On the other hand, increasing the number of cores is not the only way to improve the GPU performance. M5 sees a notable boost for example, and that without raising the number of cores and with only moderate frequency increase.

What if the NPU was removed. With the M5's addition of neural acceleration to the GPU cores we're seeing a bit of redundancy here aren't we? That's a bit expensive at the chip level.

I feel like it was an always a bit of a bandaid solution anyway - to look like they had an active hardware roadmap for AI, especially on the A-series chips. But in my (limited) experience, you either used the gpu OR npu at the app level for acceleration, and when the gpu core counts increase withe the pro, max and ultra the npu benefit falls behind performance-wise to an almost irrelevance.

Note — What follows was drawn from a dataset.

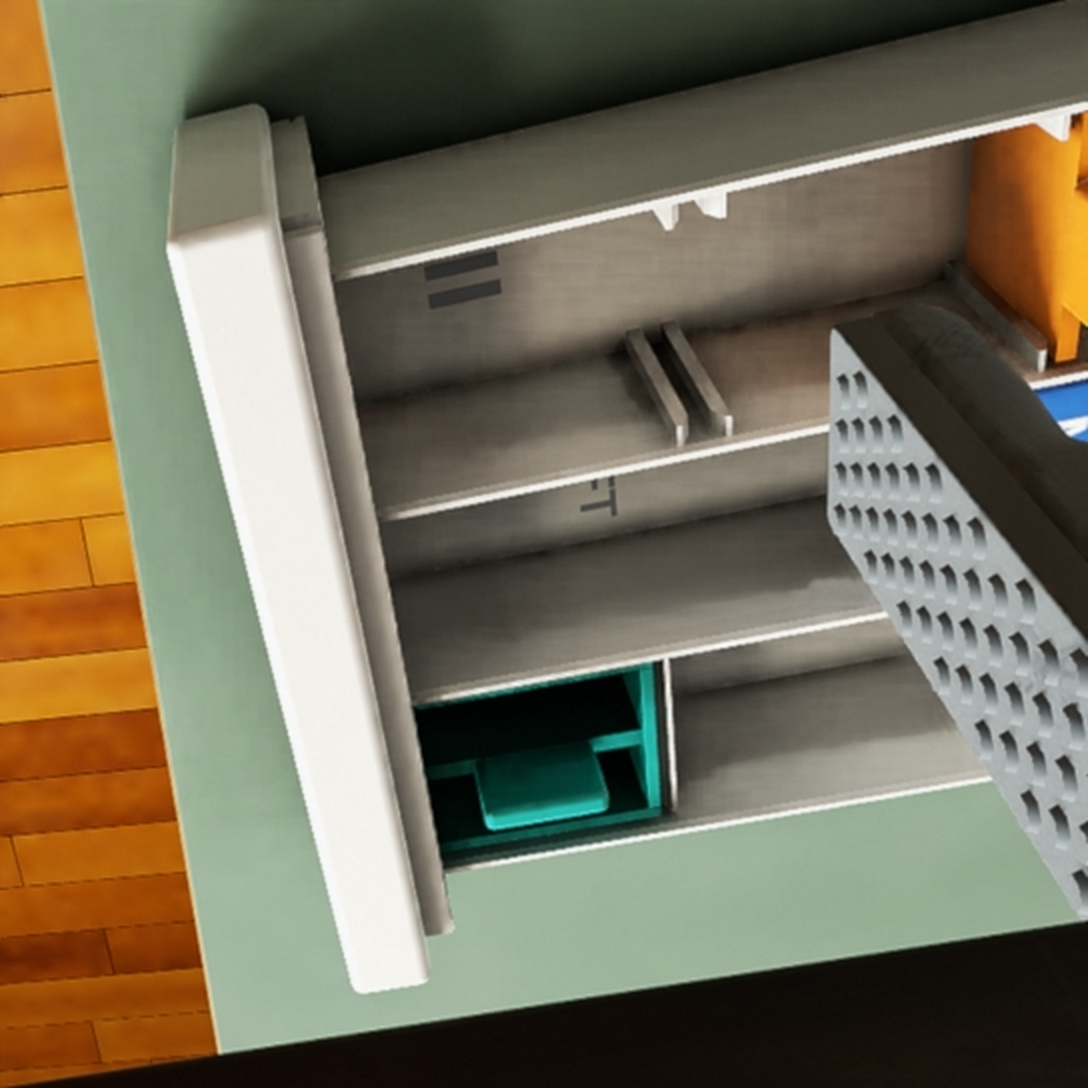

It's possible, if any of the above holds water, that the M5 is a transition to a full-fledged tilt at building a scalable gpu-centric response to pytorch/cuda.
 
I feel like it was an always a bit of a bandaid solution anyway - to look like they had an active hardware roadmap for AI

This is very silly. The ANE has been there since 2018, way before the “AI” craze happened. People need to get their timelines straight before making comments in here, seriously.
 
This is very silly. The ANE has been there since 2018, way before the “AI” craze happened. People need to get their timelines straight before making comments in here, seriously.
... and Apple was widely regarded as being flat-footed when the "AI craze" rolled in. Which only further makes the point that it was a band-aid solution for something that it was never designed for. If its machine learning functions can be readily accommodated by a more robust and capable solution, why hang on to it?